Однажды Артур Конан Дойл провёл одно прелюбопытное расследование. И захотел его запечатлеть в истории. Но, ввиду отсутствия доктора Ватсона, обратился к Аркадию Аверченко, благо тот был свободен. И вот, что получилось:
Представьте себе, прежде чем символ нашей народной души обрел свой нынешний, узнаваемый, угловатый облик, существовало нечто… иное. Нечто с шеей столь непропорционально длинной — аж вчетверо превосходящей скромный корпус! — что сие творение напоминало, скорее, степенную домру, нежели пылкую барышню-балалайку, которую сегодня каждый с гордостью называет, не иначе как, исконно своей, национальной. Именно треугольная форма, заметьте, удостоилась этой чести. Что ж, бывает.
Итак, декорации расставлены. На сцену выходит Василий Васильевич Андреев — музыкант, одержимый, по-видимому, идеей принарядить инструмент народный, обрядить его, так сказать, в парадный «фрак». И вот тут начинается самая интригующая часть нашего повествования, ибо источники, услужливо описывающие сие событие, почему-то с поразительным единодушием обходят стороной детали, которые пытливый ум счел бы весьма и весьма важными.
Нам сообщают, что некий петербургский мастер выполнил заказ Андреева по предоставленным эскизам (или, как кое-где настырно уточняют, даже по чертежам — что ж, допустим, чертежи музыканта, почему бы и нет?). Имя мастера? Франц Станиславович Пасербский.
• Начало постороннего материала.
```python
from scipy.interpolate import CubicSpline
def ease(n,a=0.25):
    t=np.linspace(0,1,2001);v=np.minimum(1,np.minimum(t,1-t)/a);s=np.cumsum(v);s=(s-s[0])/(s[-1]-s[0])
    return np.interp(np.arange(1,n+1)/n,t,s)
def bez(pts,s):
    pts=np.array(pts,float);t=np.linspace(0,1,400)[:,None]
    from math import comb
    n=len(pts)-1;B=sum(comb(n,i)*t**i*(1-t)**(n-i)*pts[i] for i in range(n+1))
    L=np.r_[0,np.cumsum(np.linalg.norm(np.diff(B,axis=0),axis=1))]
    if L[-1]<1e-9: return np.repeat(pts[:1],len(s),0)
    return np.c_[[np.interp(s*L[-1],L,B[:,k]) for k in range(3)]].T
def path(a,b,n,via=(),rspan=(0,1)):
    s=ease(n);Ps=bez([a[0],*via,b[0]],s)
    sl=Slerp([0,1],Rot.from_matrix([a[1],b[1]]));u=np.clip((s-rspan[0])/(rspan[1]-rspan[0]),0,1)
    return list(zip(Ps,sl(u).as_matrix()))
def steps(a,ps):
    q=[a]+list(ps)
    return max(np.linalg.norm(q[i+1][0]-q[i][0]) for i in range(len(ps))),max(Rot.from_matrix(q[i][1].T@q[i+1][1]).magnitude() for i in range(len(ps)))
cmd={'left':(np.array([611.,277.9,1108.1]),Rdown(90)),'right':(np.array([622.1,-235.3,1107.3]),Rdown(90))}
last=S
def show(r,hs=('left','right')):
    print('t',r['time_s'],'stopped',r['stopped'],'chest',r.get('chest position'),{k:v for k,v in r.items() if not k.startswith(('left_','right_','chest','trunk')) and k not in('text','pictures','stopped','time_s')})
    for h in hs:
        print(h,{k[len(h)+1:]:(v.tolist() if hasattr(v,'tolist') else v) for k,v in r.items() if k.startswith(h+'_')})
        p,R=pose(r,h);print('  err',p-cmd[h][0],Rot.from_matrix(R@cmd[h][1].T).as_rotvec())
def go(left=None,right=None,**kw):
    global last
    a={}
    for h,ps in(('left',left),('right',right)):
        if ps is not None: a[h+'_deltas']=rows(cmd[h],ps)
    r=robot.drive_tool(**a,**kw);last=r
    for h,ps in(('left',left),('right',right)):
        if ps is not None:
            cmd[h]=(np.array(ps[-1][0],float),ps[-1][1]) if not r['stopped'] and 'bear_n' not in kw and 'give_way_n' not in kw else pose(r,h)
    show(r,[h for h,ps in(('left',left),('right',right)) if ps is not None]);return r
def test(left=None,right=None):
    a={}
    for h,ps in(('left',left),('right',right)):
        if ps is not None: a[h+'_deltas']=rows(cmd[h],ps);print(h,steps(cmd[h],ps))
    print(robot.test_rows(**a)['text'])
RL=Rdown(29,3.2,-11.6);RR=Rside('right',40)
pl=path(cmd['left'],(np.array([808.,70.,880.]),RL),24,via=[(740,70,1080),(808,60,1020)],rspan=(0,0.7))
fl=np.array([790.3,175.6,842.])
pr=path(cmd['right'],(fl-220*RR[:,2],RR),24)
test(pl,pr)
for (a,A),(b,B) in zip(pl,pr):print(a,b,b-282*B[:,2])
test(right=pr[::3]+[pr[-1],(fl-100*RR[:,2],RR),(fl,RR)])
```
Вот где начинается настоящая игра теней! Что вы узнаете о Пасербском, этом человеке, решившем, без преувеличения, главную задачу? Скупые факты: работал в Петербурге с 1886 года. Известны годы его жизни. И… внимание! Кое-где, как случайная искра в кромешной тьме, проскальзывает информация, что сей Пасербский впоследствии… запатентовал сие творение. Где, позвольте спросить? В Гер-ма-нии! Германия! Остановитесь на мгновение и произнесите это название. А теперь вспомните имя мастера: Франц. Улавливаете? Улавливаете очевидную, кричащую логическую связь, пронизывающую всю эту историю, словно луч света сквозь замочную скважину?
Но на этом сведения иссякают! Информационное пространство, кажется, наглухо запечатано. Вы не отыщете, где он родился, где покинул этот мир, где постигал свое мастерство, где провел большую часть жизни. И самое главное, самое подозрительное в этом досье с пропущенными страницами: не сообщается его национальность! Ни слова! Поистине, дело для самого изощренного сыщика.
А теперь добавьте к этому загадку второго порядка — эпизод, столь анекдотичный, что вызывает лишь недоуменную улыбку. Некоторые версии повествуют, что Андреев изначально обратился к некоему мастеру Иванову. Тот, после долгих уговоров, согласился и… (держите интригу!) …далее следует все тот же поход к мастеру Пасербскому! Какова роль господина Иванова в этом водевиле? Если инструмент создал он — зачем понадобился Пасербский? Если Пасербский — что тогда делал Иванов? Запутанно, не правда ли? Словно в плохом детективе, где ложный след подброшен уж слишком неуклюже.
Единственное логическое объяснение, что приходит на ум (и отчего-то тщательно обходится стороной в официальных версиях), это то, что Иванов, возможно, лишь составил те самые чертежи по просьбе Андреева. Но для воплощения идеи пришлось обратиться к… тому самому мастеру, чье происхождение скрыто. К немцу ли, или кто он там был на самом деле.
И вот тут-то разгадка становится болезненно очевидной. Лишь нежеланием признавать за иностранным мастером главную заслугу в рождении инструмента, который кровь из носу должен быть «исконно русским», можно объяснить эту тотальную амнезию относительно его биографии. Удобно, не правда ли? Стереть из истории истинного героя, чья единственная вина — не та графа в свидетельстве о рождении. Зато теперь имеем то, что имеем: чисто национальный инструмент. И ни тени сомнения. Почти.